On of Le Carré's strengths has always been in showing how mundane spy work is much of the time. In his new position at the Haven, Nat has to deal with various levels of bureaucracy, both inside and outside of the Secret Intelligence Service, to get anything done. Approval is required not only from the higher-ups in the spy agency, but also from unaffiliated entities that manage the government's purse strings. Spying, as it turns out, is an expensive business, even for something as mundane as tapping phones or following a suspected foreign agent for any length of time. Numerous people and resources are required every time an agent meets with or surveils a contact. His fiscal overlords can be stingy, thwarting or curtailing some of his team's agenda.

Nat's team's main asset is a man named Sergei, a supposed defector who was sent to England as a sleeper agent. Sergei has been cooperating with Florence, Nat's second-in-command at the Haven, although he hasn't been able to provide much information until now, when he is suddenly contacted by his Russian handlers. The spy world is a small one, so it should come as no surprise when a number of seemingly unrelated threads begin to cross and get entangled. 
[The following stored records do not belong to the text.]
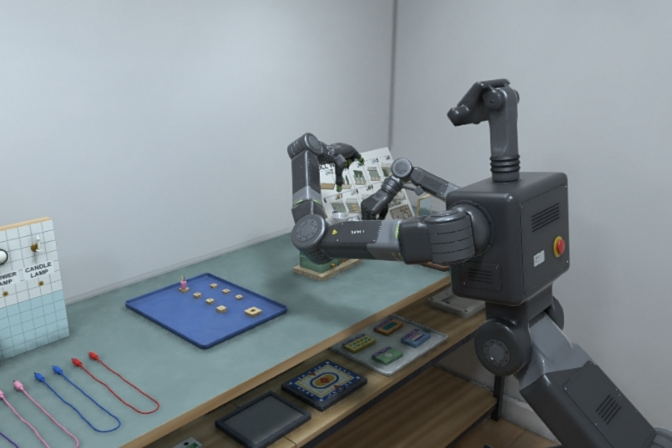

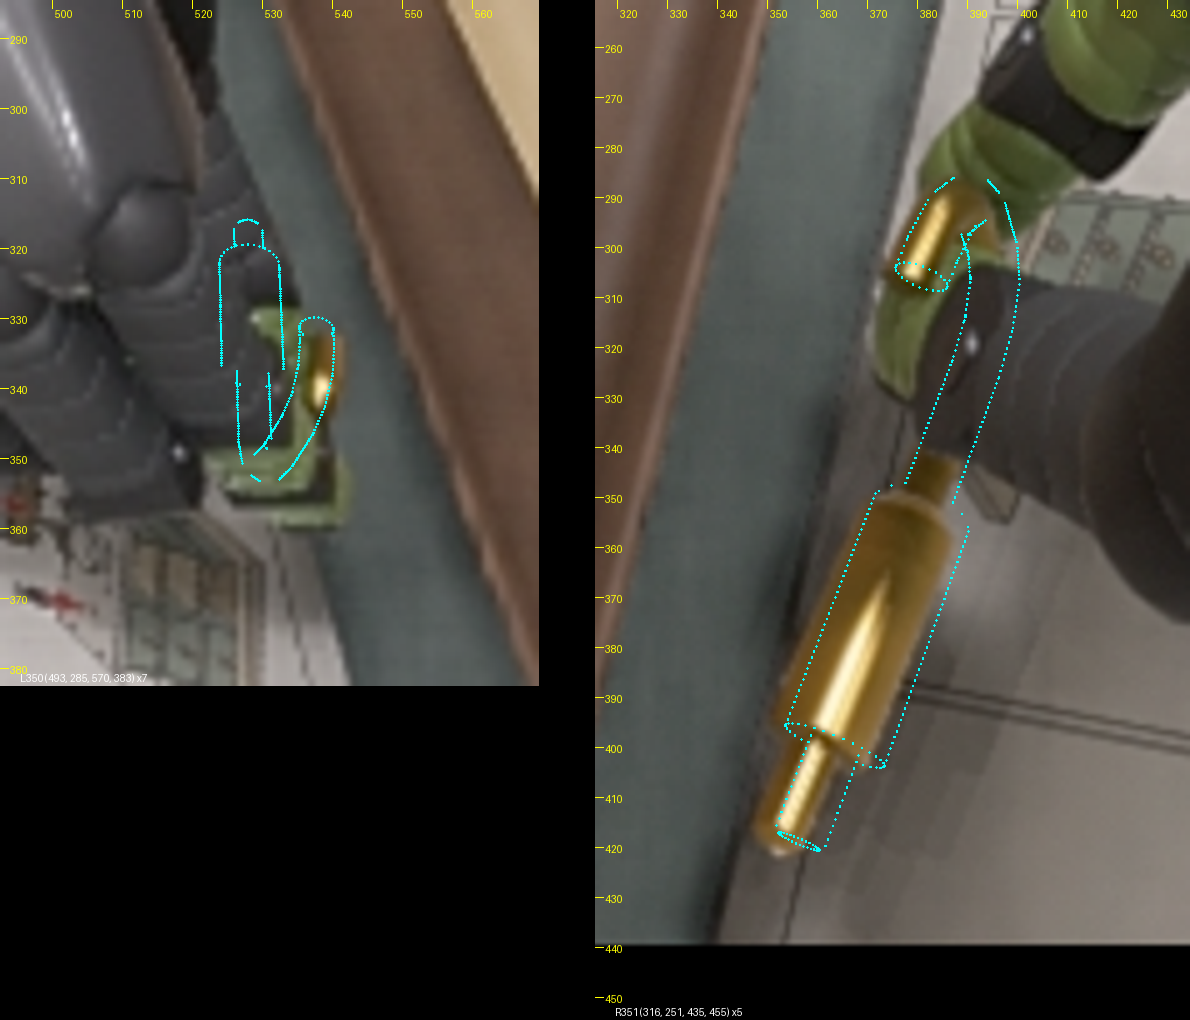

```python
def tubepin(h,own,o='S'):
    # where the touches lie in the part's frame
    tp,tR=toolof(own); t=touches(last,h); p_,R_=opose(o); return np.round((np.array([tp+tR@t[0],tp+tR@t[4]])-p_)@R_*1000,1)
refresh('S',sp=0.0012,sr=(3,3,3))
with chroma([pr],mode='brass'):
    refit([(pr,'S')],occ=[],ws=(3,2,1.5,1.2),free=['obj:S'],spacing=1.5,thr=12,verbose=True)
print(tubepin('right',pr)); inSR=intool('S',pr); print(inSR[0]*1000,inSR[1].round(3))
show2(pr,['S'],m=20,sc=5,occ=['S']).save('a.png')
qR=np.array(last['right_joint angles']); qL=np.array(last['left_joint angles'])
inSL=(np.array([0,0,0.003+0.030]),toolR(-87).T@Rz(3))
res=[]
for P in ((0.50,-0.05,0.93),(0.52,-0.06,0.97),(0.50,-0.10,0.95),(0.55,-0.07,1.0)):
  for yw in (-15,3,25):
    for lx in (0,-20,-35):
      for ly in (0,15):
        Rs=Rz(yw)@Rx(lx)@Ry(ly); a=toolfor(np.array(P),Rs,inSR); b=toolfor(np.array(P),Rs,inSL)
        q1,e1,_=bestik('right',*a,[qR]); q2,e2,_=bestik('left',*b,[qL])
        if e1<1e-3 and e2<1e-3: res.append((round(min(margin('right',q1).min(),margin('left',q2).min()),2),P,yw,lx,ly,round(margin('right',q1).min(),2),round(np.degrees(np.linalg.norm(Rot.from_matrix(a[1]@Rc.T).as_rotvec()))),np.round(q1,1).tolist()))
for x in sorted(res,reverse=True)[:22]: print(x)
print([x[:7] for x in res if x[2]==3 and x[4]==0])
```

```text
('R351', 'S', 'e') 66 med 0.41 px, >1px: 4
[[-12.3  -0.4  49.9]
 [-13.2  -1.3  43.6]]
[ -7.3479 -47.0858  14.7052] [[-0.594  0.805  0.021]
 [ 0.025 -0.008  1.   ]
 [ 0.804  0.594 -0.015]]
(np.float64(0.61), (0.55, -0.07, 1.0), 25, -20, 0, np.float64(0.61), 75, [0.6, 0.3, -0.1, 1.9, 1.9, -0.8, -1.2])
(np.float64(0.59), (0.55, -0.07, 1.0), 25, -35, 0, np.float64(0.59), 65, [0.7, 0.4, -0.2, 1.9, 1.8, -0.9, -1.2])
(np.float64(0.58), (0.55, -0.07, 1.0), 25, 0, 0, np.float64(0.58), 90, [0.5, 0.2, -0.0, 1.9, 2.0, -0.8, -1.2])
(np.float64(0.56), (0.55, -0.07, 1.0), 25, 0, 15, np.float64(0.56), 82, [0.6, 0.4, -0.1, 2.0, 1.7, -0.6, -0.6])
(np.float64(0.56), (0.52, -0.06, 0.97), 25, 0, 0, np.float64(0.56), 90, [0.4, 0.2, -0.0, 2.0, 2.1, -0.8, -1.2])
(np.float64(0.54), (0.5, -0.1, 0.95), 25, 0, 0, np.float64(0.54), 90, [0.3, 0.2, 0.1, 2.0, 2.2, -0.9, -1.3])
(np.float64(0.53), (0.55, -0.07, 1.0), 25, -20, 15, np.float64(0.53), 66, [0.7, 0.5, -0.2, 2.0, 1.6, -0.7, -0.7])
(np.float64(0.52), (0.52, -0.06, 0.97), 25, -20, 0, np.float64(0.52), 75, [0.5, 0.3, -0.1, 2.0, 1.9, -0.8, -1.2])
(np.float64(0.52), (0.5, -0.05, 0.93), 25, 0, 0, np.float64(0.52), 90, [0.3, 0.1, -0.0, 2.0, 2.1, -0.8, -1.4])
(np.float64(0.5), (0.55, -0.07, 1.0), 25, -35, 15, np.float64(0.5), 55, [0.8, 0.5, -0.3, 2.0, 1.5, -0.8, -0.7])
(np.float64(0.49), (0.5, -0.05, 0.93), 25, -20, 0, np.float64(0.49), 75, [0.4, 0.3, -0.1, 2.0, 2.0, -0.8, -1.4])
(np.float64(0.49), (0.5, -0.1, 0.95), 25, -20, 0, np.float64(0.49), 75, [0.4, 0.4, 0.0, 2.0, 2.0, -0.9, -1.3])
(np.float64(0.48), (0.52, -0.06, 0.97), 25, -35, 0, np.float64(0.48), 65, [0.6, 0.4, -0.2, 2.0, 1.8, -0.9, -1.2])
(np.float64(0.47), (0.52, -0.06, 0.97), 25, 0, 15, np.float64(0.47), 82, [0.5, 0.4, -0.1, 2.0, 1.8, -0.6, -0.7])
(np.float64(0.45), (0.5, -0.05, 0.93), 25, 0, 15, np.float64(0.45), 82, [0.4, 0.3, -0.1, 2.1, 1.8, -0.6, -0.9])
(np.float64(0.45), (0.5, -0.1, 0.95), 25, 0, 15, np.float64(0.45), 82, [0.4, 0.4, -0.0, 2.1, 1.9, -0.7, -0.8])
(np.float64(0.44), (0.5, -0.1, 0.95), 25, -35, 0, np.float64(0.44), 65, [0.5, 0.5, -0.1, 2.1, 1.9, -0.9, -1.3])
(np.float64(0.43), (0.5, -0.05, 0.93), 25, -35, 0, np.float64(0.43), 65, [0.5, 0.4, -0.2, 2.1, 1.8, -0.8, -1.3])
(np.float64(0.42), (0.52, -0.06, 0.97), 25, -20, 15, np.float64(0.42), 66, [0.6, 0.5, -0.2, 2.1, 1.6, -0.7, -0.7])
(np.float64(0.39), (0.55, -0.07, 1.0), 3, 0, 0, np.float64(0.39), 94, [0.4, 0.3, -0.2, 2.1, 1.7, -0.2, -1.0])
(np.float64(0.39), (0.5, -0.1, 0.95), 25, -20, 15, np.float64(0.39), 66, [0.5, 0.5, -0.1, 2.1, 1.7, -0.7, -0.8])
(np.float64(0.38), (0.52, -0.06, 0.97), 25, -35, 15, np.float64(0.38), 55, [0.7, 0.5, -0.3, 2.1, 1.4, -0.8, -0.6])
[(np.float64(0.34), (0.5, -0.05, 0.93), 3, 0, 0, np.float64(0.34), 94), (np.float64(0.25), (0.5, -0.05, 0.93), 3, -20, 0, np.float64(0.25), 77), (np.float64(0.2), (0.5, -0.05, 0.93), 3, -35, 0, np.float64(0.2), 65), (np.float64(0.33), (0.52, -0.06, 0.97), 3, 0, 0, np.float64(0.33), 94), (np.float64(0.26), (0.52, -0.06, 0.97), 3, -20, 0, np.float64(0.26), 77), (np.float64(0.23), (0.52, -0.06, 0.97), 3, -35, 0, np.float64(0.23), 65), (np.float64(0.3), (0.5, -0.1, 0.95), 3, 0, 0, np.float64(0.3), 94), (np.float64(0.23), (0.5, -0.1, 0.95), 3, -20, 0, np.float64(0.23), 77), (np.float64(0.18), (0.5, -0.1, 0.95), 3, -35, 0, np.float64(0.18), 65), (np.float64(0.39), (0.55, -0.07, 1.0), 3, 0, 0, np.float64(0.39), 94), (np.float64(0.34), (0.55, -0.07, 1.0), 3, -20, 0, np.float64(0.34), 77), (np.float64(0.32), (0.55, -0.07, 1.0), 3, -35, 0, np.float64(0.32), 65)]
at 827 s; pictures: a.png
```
Opponents of the current occupants of the White House and 10 Downing Street, as well as of Britain's decision to leave the European Union, will find much to like in Ed's diatribes. Le Carré pulls no punches; he lets Ed voice opinions shared by many, in no uncertain words. The young man's idealism, though, leaves him vulnerable to exploitation, and it is up to Nat to figure out how to salvage the situation. His solution may not please his superiors. The Cold War may be warming up again, and Le Carré has his finger on the pulse of the conflicted sentiments surrounding contemporary political issues.